As the big top takes shape, and the panorama of the clearing becomes visible to Chad through the tent’s wide opening at one end, he gazes out across the flattened brown weeds of the pasture, past the cars with their hoods up, past the clusters of mothers and children on the ground counting their meager caches of berries and vending-machine detritus, past the half-dozen or so pickups brimming with worldly possessions.
For a moment, Chad locks gazes with the big colored dude thirty yards away, near the north corner of the property, standing guard over Lilly Caul like a gigantic bouncer at some outdoor social club. Chad knows Lilly by name, but that’s about it. He doesn’t know much else about the girl—other than the fact that she’s “some chick friend of Megan’s”—and he knows less about the big man. Chad has been in proximity with the giant for weeks and can’t even remember his name. Jim? John? Jack? As a matter of fact, Chad doesn’t know anything about any of these people, other than the fact that they’re all pretty goddamn desperate and scared and crying out for discipline.
But for a while now, Chad and the big black dude have been sharing loaded glances. Sizing each other up. Taking the measure of each other. Not a single word has been exchanged but Chad feels challenges being issued. The big man could probably take Chad in a hand-to-hand situation but Chad would never let it come to that. Size doesn’t matter to a .38 caliber bullet, which is conveniently chambered in the steel-plated Smith & Wesson Model 52 tucked down the back of Chad’s wide Sam Browne belt.
Right now, though, an unexpected current of recognition arcs across the fifty yards between the two men like a lightning bolt.

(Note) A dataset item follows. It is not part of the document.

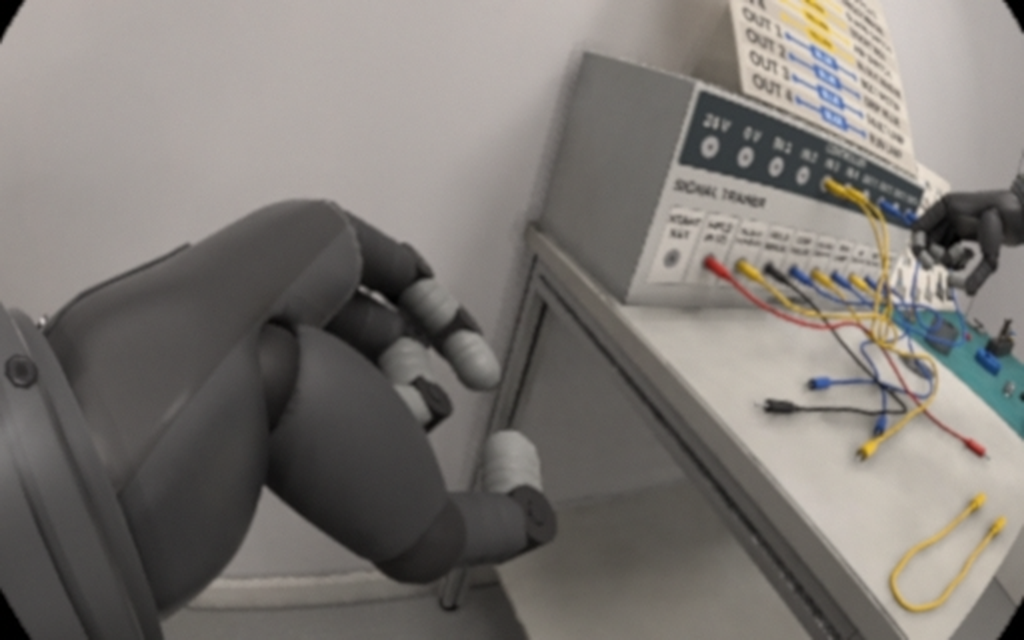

Lilly continues to kneel in front of the black man, angrily beating the crap out of tent stakes, but something dark and troubling glints in the black dude’s gaze suddenly as he stares at Chad. The realization comes quickly, in stages, like an electrical circuit firing.
Later, the two men will conclude, independently, that they—along with everybody else—missed two very important phenomena occurring at this moment. First, the noise of the tent construction in the clearing has been drawing walkers for the last hour. Second, and perhaps more importantly, the property is hampered by a single critical shortcoming.
In the aftermath, the two men will realize, privately, with much chagrin, that due to the natural barrier provided by the adjacent forest, which reaches up to the crest of a neighboring hill, any natural sound behind the trees is dampened, muffled, nearly deadened by the topography.
In fact, a college marching band could come over the top of that plateau, and a settler would not hear it until the cymbals crashed right in front of his face.
* * *
Lilly Caul remains blissfully unaware of the attack for several minutes—despite the fact that things begin unfolding at a rapid rate all around her—the noise of the clanging hammers and voices are replaced by the scattered screams of children. Lilly continues angrily driving stakes into the ground—mistaking the yelps of the younger ones for play—right up until the moment Josh grabs the nape of her sweatshirt.